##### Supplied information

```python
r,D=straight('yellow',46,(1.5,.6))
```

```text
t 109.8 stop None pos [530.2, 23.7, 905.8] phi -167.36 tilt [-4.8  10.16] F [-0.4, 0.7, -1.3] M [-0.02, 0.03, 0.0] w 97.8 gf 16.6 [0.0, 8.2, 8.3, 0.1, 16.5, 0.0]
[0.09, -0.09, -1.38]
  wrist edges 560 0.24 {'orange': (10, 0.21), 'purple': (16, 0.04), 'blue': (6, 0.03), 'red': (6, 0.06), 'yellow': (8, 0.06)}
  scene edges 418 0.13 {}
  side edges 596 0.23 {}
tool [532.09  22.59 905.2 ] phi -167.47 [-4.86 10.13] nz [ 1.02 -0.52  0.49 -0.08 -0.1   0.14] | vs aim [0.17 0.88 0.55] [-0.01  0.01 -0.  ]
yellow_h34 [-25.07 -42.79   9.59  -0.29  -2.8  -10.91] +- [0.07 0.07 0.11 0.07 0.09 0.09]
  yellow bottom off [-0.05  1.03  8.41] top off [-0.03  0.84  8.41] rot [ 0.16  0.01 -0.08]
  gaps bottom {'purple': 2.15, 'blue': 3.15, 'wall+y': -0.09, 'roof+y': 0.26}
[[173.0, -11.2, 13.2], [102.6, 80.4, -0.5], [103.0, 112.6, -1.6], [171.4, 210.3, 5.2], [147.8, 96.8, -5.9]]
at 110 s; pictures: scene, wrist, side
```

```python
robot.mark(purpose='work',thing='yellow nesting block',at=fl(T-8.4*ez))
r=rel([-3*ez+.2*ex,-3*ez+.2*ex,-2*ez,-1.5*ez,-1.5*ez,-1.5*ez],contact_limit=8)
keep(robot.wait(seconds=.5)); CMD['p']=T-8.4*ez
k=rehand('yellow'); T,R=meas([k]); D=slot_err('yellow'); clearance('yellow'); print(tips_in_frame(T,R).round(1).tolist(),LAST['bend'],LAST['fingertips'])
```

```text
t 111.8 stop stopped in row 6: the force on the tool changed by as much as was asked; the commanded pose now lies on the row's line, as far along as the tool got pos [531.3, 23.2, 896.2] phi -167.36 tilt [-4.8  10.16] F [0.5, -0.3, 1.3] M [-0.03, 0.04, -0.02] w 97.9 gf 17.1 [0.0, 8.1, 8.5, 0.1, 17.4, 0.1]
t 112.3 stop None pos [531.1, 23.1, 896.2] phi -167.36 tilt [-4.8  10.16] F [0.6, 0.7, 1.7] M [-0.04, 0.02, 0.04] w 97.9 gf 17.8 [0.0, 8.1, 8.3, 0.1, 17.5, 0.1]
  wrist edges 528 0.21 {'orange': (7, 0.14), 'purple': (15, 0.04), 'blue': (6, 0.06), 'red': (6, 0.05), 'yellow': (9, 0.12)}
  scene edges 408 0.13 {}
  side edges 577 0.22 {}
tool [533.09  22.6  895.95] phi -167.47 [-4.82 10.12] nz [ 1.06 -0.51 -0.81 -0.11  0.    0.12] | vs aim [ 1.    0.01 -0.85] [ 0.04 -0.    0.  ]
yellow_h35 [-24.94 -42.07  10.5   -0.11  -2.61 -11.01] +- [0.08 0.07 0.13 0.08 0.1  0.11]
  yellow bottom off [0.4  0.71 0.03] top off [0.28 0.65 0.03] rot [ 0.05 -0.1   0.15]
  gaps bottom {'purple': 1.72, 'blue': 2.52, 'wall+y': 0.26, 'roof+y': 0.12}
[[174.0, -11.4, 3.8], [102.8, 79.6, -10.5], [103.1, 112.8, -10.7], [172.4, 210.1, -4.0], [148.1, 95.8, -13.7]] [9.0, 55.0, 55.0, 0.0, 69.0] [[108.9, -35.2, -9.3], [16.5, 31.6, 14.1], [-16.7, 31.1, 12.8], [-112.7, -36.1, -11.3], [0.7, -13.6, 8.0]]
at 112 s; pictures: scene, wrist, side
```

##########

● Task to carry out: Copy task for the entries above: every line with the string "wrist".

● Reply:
  wrist edges 560 0.24 {'orange': (10, 0.21), 'purple': (16, 0.04), 'blue': (6, 0.03), 'red': (6, 0.06), 'yellow': (8, 0.06)}
at 110 s; pictures: scene, wrist, side
  wrist edges 528 0.21 {'orange': (7, 0.14), 'purple': (15, 0.04), 'blue': (6, 0.06), 'red': (6, 0.05), 'yellow': (9, 0.12)}
at 112 s; pictures: scene, wrist, side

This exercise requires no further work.